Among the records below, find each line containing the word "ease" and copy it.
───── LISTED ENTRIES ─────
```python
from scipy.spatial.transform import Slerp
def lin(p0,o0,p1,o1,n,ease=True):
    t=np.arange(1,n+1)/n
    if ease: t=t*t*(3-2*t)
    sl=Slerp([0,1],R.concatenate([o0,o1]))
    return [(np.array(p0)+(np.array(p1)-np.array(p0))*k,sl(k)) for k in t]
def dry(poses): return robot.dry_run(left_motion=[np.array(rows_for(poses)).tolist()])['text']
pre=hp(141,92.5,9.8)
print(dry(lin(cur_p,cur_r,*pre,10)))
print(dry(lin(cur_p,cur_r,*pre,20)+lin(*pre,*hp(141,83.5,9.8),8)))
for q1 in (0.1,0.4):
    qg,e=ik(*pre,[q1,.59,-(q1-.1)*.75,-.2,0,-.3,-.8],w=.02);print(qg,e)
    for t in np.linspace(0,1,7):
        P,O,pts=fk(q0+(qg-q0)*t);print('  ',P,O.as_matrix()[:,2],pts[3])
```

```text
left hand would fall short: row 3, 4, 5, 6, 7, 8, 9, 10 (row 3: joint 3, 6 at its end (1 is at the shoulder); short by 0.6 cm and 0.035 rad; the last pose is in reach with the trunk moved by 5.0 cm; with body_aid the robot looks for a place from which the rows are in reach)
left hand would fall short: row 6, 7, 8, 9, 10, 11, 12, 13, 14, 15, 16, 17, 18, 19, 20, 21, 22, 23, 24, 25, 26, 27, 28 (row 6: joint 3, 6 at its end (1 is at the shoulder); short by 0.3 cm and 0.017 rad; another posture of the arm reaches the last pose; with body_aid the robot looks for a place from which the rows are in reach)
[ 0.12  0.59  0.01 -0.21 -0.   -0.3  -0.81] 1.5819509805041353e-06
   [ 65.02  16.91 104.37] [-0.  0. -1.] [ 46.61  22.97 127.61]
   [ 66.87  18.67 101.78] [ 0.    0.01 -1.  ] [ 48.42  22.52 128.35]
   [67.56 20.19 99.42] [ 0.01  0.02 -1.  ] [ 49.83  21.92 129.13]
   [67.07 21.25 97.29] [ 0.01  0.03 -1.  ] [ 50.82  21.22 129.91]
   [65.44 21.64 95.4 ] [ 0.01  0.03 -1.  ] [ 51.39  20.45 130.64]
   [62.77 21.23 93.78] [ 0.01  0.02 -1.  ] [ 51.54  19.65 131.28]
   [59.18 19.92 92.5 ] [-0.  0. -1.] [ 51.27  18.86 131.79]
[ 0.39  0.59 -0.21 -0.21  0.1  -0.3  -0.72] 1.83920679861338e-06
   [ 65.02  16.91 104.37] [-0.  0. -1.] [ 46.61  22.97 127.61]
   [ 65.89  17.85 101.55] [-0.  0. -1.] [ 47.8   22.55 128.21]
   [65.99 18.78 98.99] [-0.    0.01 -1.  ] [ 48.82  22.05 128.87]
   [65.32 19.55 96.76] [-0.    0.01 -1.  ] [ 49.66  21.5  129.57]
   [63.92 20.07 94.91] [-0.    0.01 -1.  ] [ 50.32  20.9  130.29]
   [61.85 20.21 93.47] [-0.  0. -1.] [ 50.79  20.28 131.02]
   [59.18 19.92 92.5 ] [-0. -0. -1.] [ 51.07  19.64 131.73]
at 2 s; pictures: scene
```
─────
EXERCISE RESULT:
def lin(p0,o0,p1,o1,n,ease=True):
    if ease: t=t*t*(3-2*t)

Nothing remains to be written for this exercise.